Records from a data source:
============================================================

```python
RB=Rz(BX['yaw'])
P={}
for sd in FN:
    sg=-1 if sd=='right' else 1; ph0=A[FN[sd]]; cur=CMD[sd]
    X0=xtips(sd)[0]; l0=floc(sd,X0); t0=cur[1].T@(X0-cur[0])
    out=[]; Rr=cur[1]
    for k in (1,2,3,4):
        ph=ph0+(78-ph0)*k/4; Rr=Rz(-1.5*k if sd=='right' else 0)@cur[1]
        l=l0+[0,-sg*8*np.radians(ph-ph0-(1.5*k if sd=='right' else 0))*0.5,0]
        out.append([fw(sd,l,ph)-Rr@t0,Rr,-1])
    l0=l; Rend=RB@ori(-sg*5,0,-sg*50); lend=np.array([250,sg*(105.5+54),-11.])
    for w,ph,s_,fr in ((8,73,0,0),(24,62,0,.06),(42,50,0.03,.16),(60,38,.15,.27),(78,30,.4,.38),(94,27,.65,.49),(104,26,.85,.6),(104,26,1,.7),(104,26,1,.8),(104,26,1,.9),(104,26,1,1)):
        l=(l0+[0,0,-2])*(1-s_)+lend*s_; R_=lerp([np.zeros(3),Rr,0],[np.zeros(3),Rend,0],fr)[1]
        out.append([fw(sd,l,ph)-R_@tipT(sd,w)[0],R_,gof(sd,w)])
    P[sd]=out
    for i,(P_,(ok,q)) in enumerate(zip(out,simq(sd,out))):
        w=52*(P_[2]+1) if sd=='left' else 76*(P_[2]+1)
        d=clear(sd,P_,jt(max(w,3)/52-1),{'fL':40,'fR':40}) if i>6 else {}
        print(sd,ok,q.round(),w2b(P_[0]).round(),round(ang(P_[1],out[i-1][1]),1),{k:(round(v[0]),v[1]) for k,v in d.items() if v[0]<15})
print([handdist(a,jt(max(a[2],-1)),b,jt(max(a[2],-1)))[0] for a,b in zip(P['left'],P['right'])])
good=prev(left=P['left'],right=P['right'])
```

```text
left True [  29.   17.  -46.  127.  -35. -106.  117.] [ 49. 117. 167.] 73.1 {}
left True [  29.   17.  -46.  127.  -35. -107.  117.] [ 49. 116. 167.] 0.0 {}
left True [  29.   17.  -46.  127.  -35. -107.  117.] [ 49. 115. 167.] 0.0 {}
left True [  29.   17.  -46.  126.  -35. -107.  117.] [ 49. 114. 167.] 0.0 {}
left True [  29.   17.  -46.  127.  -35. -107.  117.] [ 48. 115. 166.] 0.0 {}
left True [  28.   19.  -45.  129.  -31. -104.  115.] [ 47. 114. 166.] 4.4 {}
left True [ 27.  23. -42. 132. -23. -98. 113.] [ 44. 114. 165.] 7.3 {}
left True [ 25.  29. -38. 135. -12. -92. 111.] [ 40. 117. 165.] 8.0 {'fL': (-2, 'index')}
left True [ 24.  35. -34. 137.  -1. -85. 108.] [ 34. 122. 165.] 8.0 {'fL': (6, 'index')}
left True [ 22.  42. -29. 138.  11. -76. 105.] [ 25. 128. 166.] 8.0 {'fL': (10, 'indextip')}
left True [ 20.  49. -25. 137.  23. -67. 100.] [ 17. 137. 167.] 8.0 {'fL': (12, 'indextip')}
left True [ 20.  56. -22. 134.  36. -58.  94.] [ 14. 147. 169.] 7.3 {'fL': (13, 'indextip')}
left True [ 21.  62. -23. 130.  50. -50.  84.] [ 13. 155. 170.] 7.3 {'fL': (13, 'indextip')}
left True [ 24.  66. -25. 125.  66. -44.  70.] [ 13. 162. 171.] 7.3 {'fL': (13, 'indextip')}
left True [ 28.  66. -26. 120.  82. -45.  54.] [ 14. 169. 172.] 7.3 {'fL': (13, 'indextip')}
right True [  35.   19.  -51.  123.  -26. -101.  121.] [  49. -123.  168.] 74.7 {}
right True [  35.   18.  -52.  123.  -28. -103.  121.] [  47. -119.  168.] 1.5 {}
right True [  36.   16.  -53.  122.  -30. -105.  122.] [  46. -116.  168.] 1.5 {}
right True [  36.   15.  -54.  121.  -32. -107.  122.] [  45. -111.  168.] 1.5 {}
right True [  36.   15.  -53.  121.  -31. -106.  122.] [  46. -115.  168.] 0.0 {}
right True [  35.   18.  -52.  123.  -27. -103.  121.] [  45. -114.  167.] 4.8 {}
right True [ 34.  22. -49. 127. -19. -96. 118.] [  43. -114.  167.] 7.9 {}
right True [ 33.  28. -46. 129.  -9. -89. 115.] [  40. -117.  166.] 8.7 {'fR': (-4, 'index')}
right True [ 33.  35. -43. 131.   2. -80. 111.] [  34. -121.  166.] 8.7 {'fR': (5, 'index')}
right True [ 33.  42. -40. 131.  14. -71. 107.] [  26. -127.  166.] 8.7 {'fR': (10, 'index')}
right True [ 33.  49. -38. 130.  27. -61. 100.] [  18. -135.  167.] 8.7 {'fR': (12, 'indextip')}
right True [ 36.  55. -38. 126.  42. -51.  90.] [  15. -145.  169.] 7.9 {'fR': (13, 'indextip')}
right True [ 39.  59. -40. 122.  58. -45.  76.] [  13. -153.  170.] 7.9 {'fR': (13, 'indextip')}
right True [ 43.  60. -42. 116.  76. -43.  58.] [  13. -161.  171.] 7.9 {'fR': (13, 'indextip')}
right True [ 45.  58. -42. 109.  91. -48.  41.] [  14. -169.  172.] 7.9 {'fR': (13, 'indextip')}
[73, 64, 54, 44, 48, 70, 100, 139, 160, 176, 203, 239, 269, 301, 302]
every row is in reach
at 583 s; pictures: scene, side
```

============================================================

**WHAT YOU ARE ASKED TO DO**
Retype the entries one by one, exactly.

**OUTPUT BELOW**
```python
RB=Rz(BX['yaw'])
P={}
for sd in FN:
    sg=-1 if sd=='right' else 1; ph0=A[FN[sd]]; cur=CMD[sd]
    X0=xtips(sd)[0]; l0=floc(sd,X0); t0=cur[1].T@(X0-cur[0])
    out=[]; Rr=cur[1]
    for k in (1,2,3,4):
        ph=ph0+(78-ph0)*k/4; Rr=Rz(-1.5*k if sd=='right' else 0)@cur[1]
        l=l0+[0,-sg*8*np.radians(ph-ph0-(1.5*k if sd=='right' else 0))*0.5,0]
        out.append([fw(sd,l,ph)-Rr@t0,Rr,-1])
    l0=l; Rend=RB@ori(-sg*5,0,-sg*50); lend=np.array([250,sg*(105.5+54),-11.])
    for w,ph,s_,fr in ((8,73,0,0),(24,62,0,.06),(42,50,0.03,.16),(60,38,.15,.27),(78,30,.4,.38),(94,27,.65,.49),(104,26,.85,.6),(104,26,1,.7),(104,26,1,.8),(104,26,1,.9),(104,26,1,1)):
        l=(l0+[0,0,-2])*(1-s_)+lend*s_; R_=lerp([np.zeros(3),Rr,0],[np.zeros(3),Rend,0],fr)[1]
        out.append([fw(sd,l,ph)-R_@tipT(sd,w)[0],R_,gof(sd,w)])
    P[sd]=out
    for i,(P_,(ok,q)) in enumerate(zip(out,simq(sd,out))):
        w=52*(P_[2]+1) if sd=='left' else 76*(P_[2]+1)
        d=clear(sd,P_,jt(max(w,3)/52-1),{'fL':40,'fR':40}) if i>6 else {}
        print(sd,ok,q.round(),w2b(P_[0]).round(),round(ang(P_[1],out[i-1][1]),1),{k:(round(v[0]),v[1]) for k,v in d.items() if v[0]<15})
print([handdist(a,jt(max(a[2],-1)),b,jt(max(a[2],-1)))[0] for a,b in zip(P['left'],P['right'])])
good=prev(left=P['left'],right=P['right'])
```

```text
left True [  29.   17.  -46.  127.  -35. -106.  117.] [ 49. 117. 167.] 73.1 {}
left True [  29.   17.  -46.  127.  -35. -107.  117.] [ 49. 116. 167.] 0.0 {}
left True [  29.   17.  -46.  127.  -35. -107.  117.] [ 49. 115. 167.] 0.0 {}
left True [  29.   17.  -46.  126.  -35. -107.  117.] [ 49. 114. 167.] 0.0 {}
left True [  29.   17.  -46.  127.  -35. -107.  117.] [ 48. 115. 166.] 0.0 {}
left True [  28.   19.  -45.  129.  -31. -104.  115.] [ 47. 114. 166.] 4.4 {}
left True [ 27.  23. -42. 132. -23. -98. 113.] [ 44. 114. 165.] 7.3 {}
left True [ 25.  29. -38. 135. -12. -92. 111.] [ 40. 117. 165.] 8.0 {'fL': (-2, 'index')}
left True [ 24.  35. -34. 137.  -1. -85. 108.] [ 34. 122. 165.] 8.0 {'fL': (6, 'index')}
left True [ 22.  42. -29. 138.  11. -76. 105.] [ 25. 128. 166.] 8.0 {'fL': (10, 'indextip')}
left True [ 20.  49. -25. 137.  23. -67. 100.] [ 17. 137. 167.] 8.0 {'fL': (12, 'indextip')}
left True [ 20.  56. -22. 134.  36. -58.  94.] [ 14. 147. 169.] 7.3 {'fL': (13, 'indextip')}
left True [ 21.  62. -23. 130.  50. -50.  84.] [ 13. 155. 170.] 7.3 {'fL': (13, 'indextip')}
left True [ 24.  66. -25. 125.  66. -44.  70.] [ 13. 162. 171.] 7.3 {'fL': (13, 'indextip')}
left True [ 28.  66. -26. 120.  82. -45.  54.] [ 14. 169. 172.] 7.3 {'fL': (13, 'indextip')}
right True [  35.   19.  -51.  123.  -26. -101.  121.] [  49. -123.  168.] 74.7 {}
right True [  35.   18.  -52.  123.  -28. -103.  121.] [  47. -119.  168.] 1.5 {}
right True [  36.   16.  -53.  122.  -30. -105.  122.] [  46. -116.  168.] 1.5 {}
right True [  36.   15.  -54.  121.  -32. -107.  122.] [  45. -111.  168.] 1.5 {}
right True [  36.   15.  -53.  121.  -31. -106.  122.] [  46. -115.  168.] 0.0 {}
right True [  35.   18.  -52.  123.  -27. -103.  121.] [  45. -114.  167.] 4.8 {}
right True [ 34.  22. -49. 127. -19. -96. 118.] [  43. -114.  167.] 7.9 {}
right True [ 33.  28. -46. 129.  -9. -89. 115.] [  40. -117.  166.] 8.7 {'fR': (-4, 'index')}
right True [ 33.  35. -43. 131.   2. -80. 111.] [  34. -121.  166.] 8.7 {'fR': (5, 'index')}
right True [ 33.  42. -40. 131.  14. -71. 107.] [  26. -127.  166.] 8.7 {'fR': (10, 'index')}
right True [ 33.  49. -38. 130.  27. -61. 100.] [  18. -135.  167.] 8.7 {'fR': (12, 'indextip')}
right True [ 36.  55. -38. 126.  42. -51.  90.] [  15. -145.  169.] 7.9 {'fR': (13, 'indextip')}
right True [ 39.  59. -40. 122.  58. -45.  76.] [  13. -153.  170.] 7.9 {'fR': (13, 'indextip')}
right True [ 43.  60. -42. 116.  76. -43.  58.] [  13. -161.  171.] 7.9 {'fR': (13, 'indextip')}
right True [ 45.  58. -42. 109.  91. -48.  41.] [  14. -169.  172.] 7.9 {'fR': (13, 'indextip')}
[73, 64, 54, 44, 48, 70, 100, 139, 160, 176, 203, 239, 269, 301, 302]
every row is in reach
at 583 s; pictures: scene, side
```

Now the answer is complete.